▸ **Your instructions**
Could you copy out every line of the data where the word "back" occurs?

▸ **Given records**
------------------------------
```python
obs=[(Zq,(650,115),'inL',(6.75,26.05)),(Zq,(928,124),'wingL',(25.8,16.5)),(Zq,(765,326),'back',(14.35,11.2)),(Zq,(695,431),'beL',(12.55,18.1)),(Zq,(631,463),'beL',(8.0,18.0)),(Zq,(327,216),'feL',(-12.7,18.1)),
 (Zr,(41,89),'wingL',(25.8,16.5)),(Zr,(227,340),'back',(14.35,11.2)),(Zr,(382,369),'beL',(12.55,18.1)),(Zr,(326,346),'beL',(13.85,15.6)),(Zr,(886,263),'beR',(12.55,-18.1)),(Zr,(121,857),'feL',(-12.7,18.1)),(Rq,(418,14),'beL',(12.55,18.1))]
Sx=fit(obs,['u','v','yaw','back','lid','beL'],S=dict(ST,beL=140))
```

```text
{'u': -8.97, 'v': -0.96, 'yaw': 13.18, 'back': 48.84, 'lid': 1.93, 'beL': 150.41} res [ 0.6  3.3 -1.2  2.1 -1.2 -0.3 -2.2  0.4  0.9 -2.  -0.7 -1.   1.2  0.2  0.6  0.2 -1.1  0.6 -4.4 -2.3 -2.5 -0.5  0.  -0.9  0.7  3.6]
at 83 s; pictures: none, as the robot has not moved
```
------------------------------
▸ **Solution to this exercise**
obs=[(Zq,(650,115),'inL',(6.75,26.05)),(Zq,(928,124),'wingL',(25.8,16.5)),(Zq,(765,326),'back',(14.35,11.2)),(Zq,(695,431),'beL',(12.55,18.1)),(Zq,(631,463),'beL',(8.0,18.0)),(Zq,(327,216),'feL',(-12.7,18.1)),
 (Zr,(41,89),'wingL',(25.8,16.5)),(Zr,(227,340),'back',(14.35,11.2)),(Zr,(382,369),'beL',(12.55,18.1)),(Zr,(326,346),'beL',(13.85,15.6)),(Zr,(886,263),'beR',(12.55,-18.1)),(Zr,(121,857),'feL',(-12.7,18.1)),(Rq,(418,14),'beL',(12.55,18.1))]
Sx=fit(obs,['u','v','yaw','back','lid','beL'],S=dict(ST,beL=140))
{'u': -8.97, 'v': -0.96, 'yaw': 13.18, 'back': 48.84, 'lid': 1.93, 'beL': 150.41} res [ 0.6  3.3 -1.2  2.1 -1.2 -0.3 -2.2  0.4  0.9 -2.  -0.7 -1.   1.2  0.2  0.6  0.2 -1.1  0.6 -4.4 -2.3 -2.5 -0.5  0.  -0.9  0.7  3.6]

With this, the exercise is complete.